Né à Asnières, Barbusse publie des poèmes et des nouvelles influencés par le symbolisme, puis écrit trois romans d’inspiration morale et politique (les Suppliants, 1903 ; l'Enfer, 1908 ; Nous autres, 1914), qui sont le reflet de ses convictions humanistes et marquent, sur le plan esthétique, une évolution vers le naturalisme. Engagé volontaire au début de la Première Guerre mondiale, en dépit de convictions pacifistes, il fait paraître en 1916 le Feu, qui, non sans provoquer de scandale, lui vaut immédiatement une réputation internationale et le prix Goncourt. Cet ouvrage, comme le suggère son sous-titre, Journal d'une escouade, est le compte rendu quotidien et détaillé de la vie des tranchées et des atrocités des combats, « ces choses épouvantables faites par trente millions d’hommes qui ne les veulent pas ». C’est en même temps un hommage aux souffrances et à la fraternité de ces combattants de base, méprisés, que sont les poilus. Après le conflit, il se consacre à la défense de tous les opprimés (y compris les animaux) en fondant avec Romain Rolland le groupe et la revue Clarté.

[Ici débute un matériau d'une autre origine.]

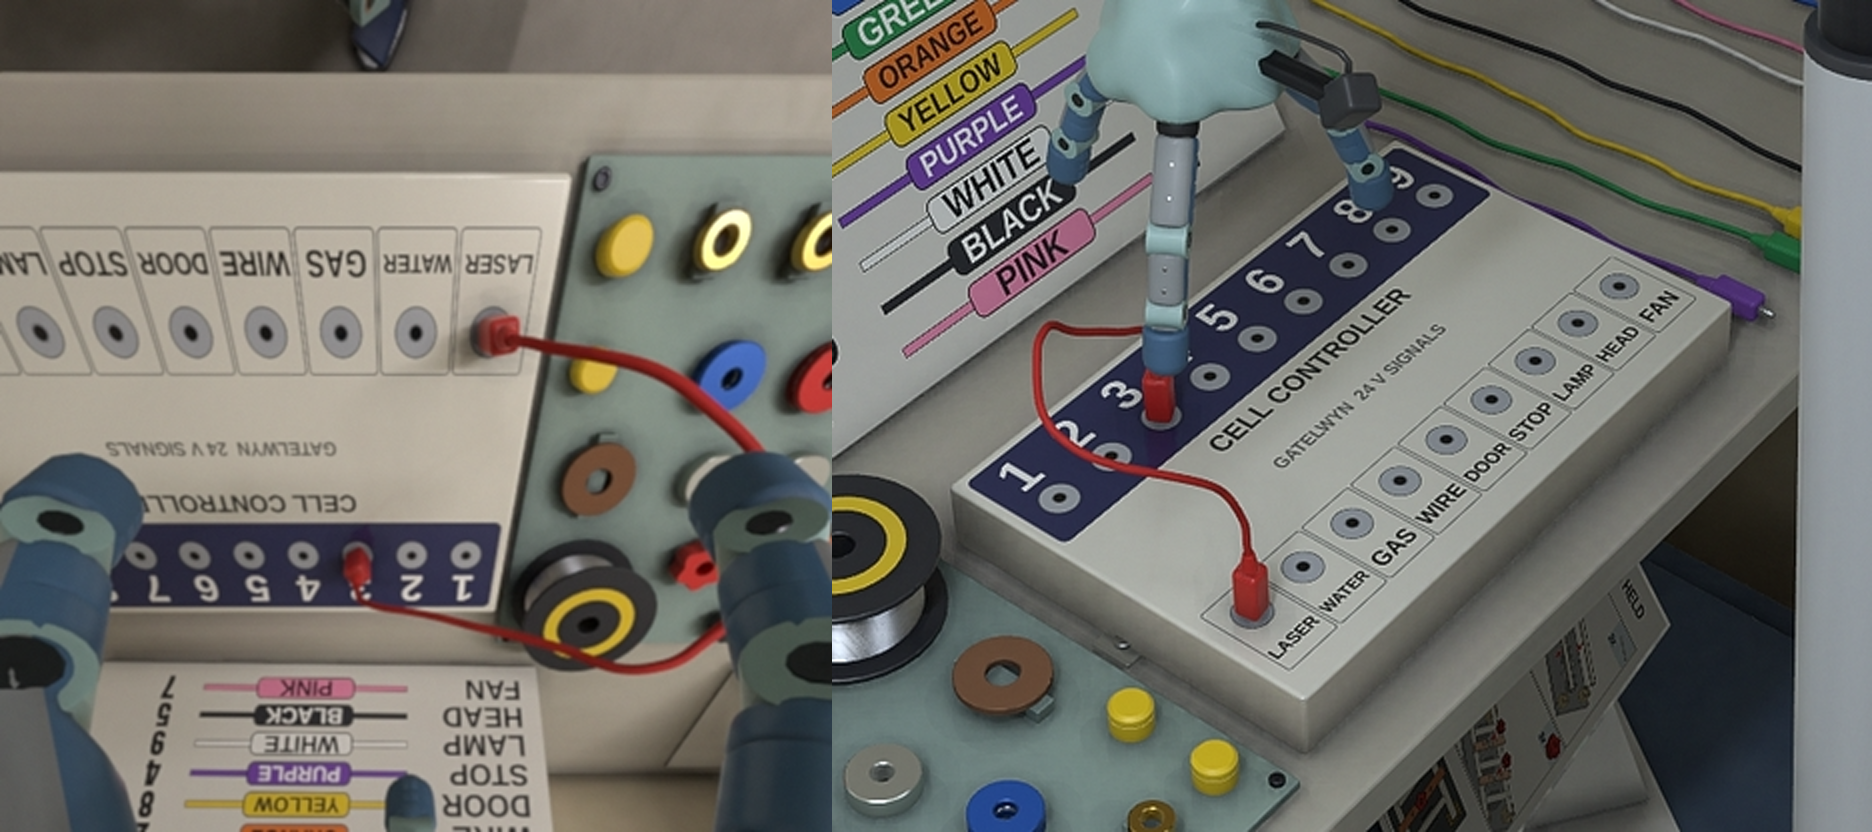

Son engagement se traduit aussi par son adhésion au Parti communiste, en 1923, conclusion logique d’une analyse qui fait du capitalisme le principal responsable du premier conflit mondial. Cette adhésion, indéfectible (et qui le conduira en Union soviétique, où il décède en 1935), se retrouve dans tous ses romans (Clarté, 1919 ; les Enchaînements, 1925 ; les Bourreaux, 1926) et essais ultérieurs (Russie, 1930 ; Staline, 1935).